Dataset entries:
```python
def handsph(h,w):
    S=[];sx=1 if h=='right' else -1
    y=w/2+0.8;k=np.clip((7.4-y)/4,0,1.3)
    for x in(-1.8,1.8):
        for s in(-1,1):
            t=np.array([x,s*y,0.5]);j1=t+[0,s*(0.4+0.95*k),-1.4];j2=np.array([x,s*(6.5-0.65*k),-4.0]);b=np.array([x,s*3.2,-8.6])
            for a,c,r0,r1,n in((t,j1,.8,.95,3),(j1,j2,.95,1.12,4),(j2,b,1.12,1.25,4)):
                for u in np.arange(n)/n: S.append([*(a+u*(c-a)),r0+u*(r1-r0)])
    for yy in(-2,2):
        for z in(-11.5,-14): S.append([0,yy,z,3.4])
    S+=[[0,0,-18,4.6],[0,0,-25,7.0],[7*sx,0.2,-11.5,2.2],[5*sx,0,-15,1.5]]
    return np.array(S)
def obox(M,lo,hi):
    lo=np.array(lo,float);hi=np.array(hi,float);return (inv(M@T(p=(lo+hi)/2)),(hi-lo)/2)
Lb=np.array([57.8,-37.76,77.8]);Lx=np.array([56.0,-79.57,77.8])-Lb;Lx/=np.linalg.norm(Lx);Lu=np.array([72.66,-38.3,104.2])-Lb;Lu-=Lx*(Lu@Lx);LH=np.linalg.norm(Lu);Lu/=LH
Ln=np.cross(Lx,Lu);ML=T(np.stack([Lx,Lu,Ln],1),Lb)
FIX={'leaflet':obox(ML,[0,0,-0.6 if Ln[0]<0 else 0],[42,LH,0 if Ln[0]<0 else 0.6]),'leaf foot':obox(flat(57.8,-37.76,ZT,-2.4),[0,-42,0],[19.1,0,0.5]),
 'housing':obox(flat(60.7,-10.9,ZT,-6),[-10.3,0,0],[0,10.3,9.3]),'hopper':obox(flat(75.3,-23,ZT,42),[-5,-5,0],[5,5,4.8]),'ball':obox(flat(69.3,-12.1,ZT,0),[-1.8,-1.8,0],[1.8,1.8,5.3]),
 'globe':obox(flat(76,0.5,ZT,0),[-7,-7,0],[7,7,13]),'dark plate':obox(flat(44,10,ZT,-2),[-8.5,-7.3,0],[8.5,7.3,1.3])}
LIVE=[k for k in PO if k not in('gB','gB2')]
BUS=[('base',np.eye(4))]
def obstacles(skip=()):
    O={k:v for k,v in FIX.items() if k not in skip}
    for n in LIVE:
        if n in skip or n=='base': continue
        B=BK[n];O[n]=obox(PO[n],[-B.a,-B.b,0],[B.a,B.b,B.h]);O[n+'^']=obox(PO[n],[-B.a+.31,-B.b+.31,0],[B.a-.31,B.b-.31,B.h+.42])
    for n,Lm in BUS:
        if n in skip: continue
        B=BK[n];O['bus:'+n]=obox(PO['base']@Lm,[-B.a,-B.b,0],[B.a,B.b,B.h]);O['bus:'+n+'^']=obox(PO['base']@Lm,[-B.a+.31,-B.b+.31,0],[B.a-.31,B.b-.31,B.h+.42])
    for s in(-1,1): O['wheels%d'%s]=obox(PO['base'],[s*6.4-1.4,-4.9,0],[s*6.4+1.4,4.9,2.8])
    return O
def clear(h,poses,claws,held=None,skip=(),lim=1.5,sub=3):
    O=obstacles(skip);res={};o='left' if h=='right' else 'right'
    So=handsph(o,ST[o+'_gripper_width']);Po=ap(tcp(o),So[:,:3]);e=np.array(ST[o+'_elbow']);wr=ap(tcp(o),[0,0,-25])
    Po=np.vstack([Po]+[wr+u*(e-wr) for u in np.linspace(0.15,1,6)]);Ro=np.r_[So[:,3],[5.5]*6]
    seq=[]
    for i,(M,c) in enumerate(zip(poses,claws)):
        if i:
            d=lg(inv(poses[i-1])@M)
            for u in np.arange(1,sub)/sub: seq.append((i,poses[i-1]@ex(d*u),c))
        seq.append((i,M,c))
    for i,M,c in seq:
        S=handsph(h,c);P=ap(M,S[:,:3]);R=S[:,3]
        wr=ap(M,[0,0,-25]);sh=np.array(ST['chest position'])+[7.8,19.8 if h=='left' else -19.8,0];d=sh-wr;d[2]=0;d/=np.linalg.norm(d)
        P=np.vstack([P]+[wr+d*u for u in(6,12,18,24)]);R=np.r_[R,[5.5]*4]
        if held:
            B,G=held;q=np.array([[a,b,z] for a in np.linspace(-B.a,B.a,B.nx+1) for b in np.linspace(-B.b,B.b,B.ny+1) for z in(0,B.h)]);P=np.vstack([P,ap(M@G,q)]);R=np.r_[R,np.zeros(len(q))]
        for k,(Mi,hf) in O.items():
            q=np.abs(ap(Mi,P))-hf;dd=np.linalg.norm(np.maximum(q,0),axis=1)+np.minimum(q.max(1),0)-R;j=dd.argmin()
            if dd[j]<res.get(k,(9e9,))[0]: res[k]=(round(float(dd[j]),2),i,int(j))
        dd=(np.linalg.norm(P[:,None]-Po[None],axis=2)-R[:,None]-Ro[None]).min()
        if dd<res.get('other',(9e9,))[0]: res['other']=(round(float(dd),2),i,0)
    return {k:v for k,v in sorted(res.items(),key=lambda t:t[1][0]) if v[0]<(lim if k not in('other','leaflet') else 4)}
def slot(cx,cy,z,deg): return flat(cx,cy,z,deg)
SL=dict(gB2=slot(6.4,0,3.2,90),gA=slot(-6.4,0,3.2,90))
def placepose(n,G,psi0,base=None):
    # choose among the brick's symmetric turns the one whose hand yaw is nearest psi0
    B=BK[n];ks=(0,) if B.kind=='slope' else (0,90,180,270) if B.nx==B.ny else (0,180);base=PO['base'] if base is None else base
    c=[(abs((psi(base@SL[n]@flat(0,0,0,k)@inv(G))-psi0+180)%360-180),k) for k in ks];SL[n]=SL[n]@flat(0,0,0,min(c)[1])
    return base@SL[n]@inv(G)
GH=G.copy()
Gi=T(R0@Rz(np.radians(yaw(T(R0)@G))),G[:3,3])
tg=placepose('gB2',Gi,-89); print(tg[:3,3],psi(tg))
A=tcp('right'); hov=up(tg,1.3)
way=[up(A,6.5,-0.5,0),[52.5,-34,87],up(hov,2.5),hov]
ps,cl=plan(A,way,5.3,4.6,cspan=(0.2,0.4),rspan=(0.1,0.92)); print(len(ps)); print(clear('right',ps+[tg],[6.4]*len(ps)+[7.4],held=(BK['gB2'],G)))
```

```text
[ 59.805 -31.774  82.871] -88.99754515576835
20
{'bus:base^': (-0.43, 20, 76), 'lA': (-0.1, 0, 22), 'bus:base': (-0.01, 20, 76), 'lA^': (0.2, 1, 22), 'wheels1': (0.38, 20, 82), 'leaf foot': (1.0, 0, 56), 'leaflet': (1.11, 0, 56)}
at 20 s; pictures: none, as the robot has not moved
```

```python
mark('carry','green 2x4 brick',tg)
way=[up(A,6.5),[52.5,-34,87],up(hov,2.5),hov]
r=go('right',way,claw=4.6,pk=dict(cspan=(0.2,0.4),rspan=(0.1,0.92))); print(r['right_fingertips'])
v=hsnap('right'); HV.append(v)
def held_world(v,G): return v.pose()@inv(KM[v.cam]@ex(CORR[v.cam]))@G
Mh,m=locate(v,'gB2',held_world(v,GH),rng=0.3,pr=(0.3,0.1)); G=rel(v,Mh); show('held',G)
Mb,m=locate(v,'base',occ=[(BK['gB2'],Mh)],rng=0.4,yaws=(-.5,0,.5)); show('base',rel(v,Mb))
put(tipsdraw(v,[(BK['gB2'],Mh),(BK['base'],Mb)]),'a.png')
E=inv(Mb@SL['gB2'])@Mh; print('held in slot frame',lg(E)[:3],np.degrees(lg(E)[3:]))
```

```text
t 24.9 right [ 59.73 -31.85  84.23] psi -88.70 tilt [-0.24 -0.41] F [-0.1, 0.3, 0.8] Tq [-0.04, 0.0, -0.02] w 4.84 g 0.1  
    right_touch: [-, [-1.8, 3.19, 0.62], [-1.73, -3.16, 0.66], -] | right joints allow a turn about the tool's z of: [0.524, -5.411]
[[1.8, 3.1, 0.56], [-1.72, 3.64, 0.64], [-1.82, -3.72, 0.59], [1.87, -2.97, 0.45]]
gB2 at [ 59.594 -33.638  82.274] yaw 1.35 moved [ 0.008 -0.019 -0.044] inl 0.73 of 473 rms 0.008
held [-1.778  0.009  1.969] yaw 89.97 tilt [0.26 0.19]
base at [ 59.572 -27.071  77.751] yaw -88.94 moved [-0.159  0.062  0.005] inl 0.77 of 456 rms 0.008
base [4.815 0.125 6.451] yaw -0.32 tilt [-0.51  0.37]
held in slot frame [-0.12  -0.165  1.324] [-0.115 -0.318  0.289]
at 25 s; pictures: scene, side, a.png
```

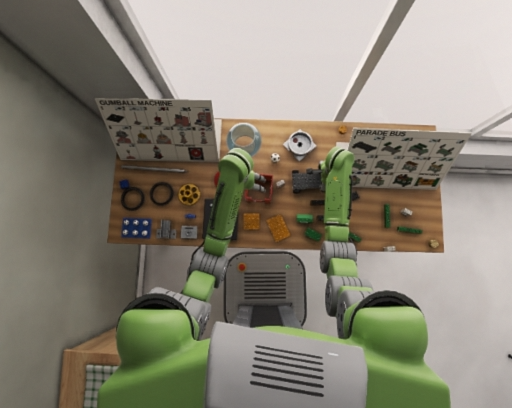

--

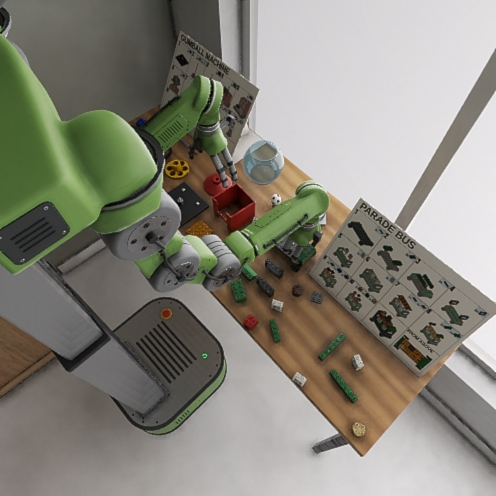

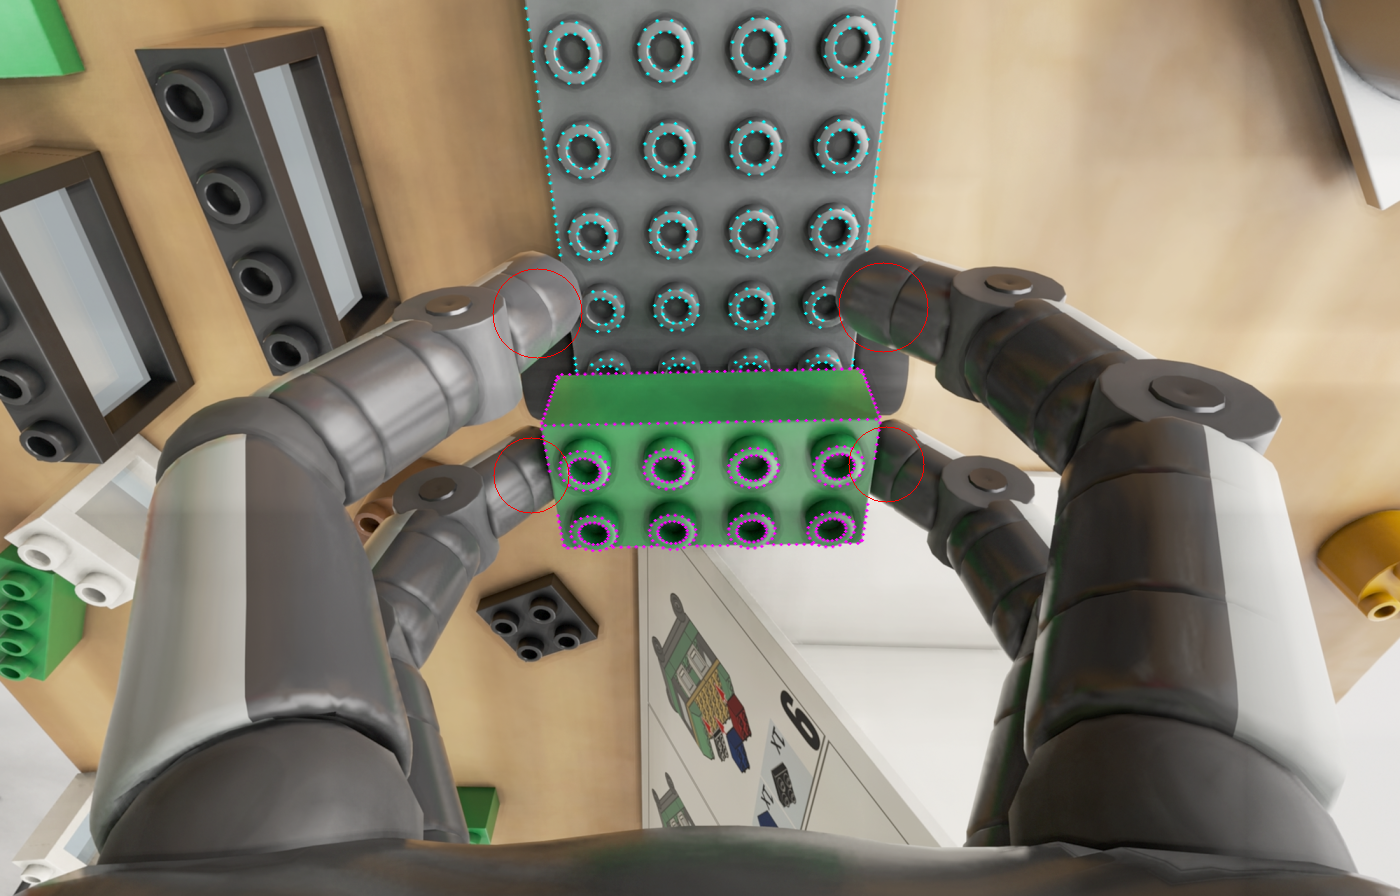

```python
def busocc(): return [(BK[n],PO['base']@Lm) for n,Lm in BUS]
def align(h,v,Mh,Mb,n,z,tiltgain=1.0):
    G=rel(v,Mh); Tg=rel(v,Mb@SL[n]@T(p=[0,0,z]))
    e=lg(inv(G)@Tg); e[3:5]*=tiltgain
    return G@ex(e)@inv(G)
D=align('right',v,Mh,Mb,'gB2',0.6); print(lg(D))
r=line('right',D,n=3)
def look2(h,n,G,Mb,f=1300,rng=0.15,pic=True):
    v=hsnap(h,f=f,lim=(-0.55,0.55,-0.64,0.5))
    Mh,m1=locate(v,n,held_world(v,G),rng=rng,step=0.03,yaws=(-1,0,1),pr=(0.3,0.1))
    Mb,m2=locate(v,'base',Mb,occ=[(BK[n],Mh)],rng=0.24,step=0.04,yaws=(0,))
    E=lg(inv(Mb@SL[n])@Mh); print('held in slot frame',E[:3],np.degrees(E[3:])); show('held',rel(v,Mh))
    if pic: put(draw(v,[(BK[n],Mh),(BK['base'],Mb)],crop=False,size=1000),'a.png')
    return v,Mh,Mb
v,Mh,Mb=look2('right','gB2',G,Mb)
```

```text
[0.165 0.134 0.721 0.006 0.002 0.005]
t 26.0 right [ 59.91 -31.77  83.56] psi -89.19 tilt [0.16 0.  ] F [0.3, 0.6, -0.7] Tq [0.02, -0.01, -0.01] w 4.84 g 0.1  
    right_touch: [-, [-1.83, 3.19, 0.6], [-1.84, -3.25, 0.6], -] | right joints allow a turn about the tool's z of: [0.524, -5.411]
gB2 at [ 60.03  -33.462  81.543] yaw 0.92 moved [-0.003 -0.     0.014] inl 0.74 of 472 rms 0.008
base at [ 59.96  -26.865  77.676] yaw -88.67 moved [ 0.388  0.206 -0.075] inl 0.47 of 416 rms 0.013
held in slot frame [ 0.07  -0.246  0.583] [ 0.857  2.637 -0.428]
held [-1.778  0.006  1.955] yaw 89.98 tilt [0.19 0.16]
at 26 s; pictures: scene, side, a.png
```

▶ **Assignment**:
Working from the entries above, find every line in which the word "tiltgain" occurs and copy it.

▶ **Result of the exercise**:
def align(h,v,Mh,Mb,n,z,tiltgain=1.0):
    e=lg(inv(G)@Tg); e[3:5]*=tiltgain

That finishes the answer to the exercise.